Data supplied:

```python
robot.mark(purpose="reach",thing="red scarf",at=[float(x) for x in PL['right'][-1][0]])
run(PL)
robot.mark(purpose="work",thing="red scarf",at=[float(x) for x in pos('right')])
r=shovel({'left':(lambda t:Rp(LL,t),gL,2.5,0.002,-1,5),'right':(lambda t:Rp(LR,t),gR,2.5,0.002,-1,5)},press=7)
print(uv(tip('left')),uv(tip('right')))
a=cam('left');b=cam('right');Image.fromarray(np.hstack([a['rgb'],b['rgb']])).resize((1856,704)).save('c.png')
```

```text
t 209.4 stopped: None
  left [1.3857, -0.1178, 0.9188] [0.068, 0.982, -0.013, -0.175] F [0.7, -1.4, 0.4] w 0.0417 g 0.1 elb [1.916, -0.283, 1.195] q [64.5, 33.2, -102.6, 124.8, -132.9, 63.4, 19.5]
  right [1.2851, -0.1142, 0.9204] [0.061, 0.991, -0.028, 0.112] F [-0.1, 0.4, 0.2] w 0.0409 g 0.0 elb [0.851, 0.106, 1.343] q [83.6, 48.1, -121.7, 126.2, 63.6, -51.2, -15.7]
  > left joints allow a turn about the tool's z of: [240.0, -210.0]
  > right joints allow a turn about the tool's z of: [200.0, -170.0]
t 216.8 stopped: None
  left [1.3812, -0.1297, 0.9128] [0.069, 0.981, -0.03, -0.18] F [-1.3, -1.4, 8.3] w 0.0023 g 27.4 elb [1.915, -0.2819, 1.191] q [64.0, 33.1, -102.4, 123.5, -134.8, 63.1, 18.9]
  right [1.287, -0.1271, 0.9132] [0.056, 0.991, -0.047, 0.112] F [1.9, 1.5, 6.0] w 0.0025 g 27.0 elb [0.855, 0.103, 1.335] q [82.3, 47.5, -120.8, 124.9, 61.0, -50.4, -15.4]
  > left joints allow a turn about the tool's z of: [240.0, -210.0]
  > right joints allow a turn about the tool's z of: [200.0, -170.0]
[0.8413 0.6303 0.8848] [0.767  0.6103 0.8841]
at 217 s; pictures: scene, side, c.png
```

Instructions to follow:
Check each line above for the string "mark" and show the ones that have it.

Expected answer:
robot.mark(purpose="reach",thing="red scarf",at=[float(x) for x in PL['right'][-1][0]])
robot.mark(purpose="work",thing="red scarf",at=[float(x) for x in pos('right')])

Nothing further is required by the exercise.